The Köppel, at , is the second highest point in the Montabaur Heights, an elongated hill ridge in the Lower Westerwald in Germany. It is second only to the nearby Alarmstange (545.2 m) and lies on the boundary between Montabaur and Dernbach in the county of Westerwaldkreis in the state of Rhineland-Palatinate. At the summit is the Köppel viewing tower.

== Name ==
In the Westerwald dialect Köppel is the general name for a hill or mountain, possibly related to the Alemannic word Kapf meaning a mountain or hill with a good view. It probably goes back to the original Frankish term for high points in the terrain and means "small head".

== Geography ==
=== Location ===
The Köppel is located within the Nassau Nature Park. Its summit is on the boundary between the parish of Dernbach, whose village is 4 km to the northeast, and the borough of Montabaur, whose town is 5.7 km to the east. The majority of the summit region is on the Dernbach side. To the west-southwest, the terrain transitions to the hill of Alarmstange, 1.5 km away.

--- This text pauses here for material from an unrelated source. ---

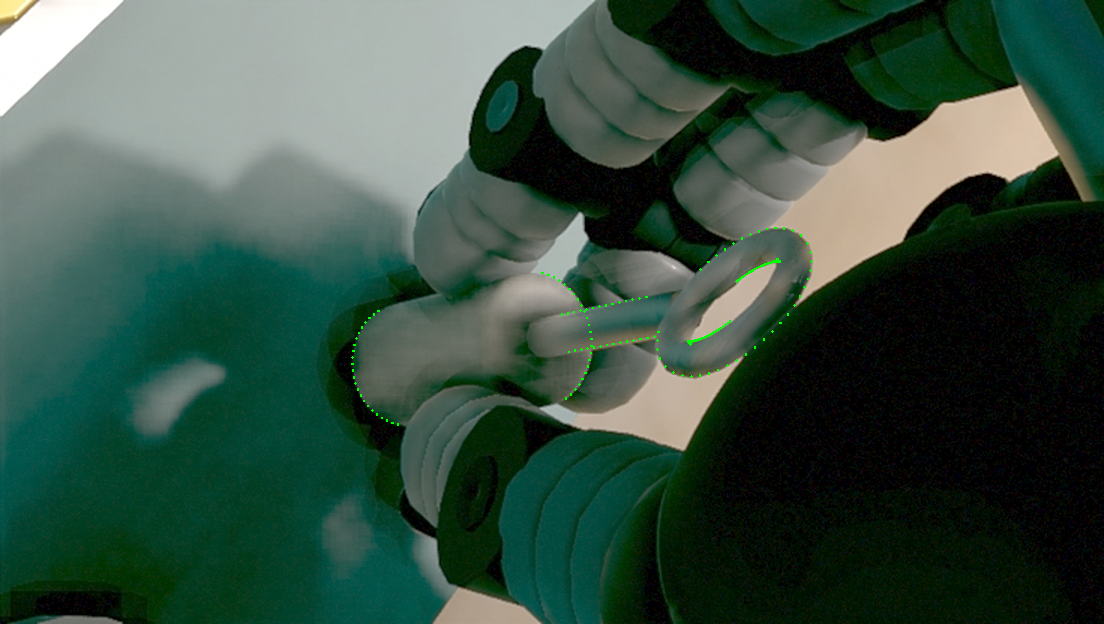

On the north flank of the hill rises the Masselbach; on the northeast side, the Schabebornbach and Waldbach. The Biebrichsbach, a headstream of the Stadtbach which rises on the Alarmstange, flows past to the south. The headstreams of the Brexbach, the Vorderste Bach and Hinterste Bach, rise to the west-northwest and northwest of the summit.

=== Natural regions ===
The Köppel is located within the natural region major unit group of the Westerwald (no. 32), the major unit of the Lower Westerwald (324) and the subunit of the Montabaur Heights (324.1).

== Conservation ==
The Köppel is covered by beech, mixed forest and conifers. Part of the Montabaur Heights Special Area of Conservation lies on the mountain (no. 5512-301; 28.11 km^{2}).

== Köppel viewing tower ==
On the summit region of the Köppel in the parish of Dernbach is the Köppel viewing tower which was built from 1964 to 1966 from reinforced concrete and which is 37.48 m high. It has a covered viewing platform 28.8 metres above the ground offering views over the Westerwald and the volcanoes in the Pellenz and as far as the Eifel, Taunus and Hunsrück. It has transmitters for the D2 mobile network. In the vicinity of the tower is a restaurant.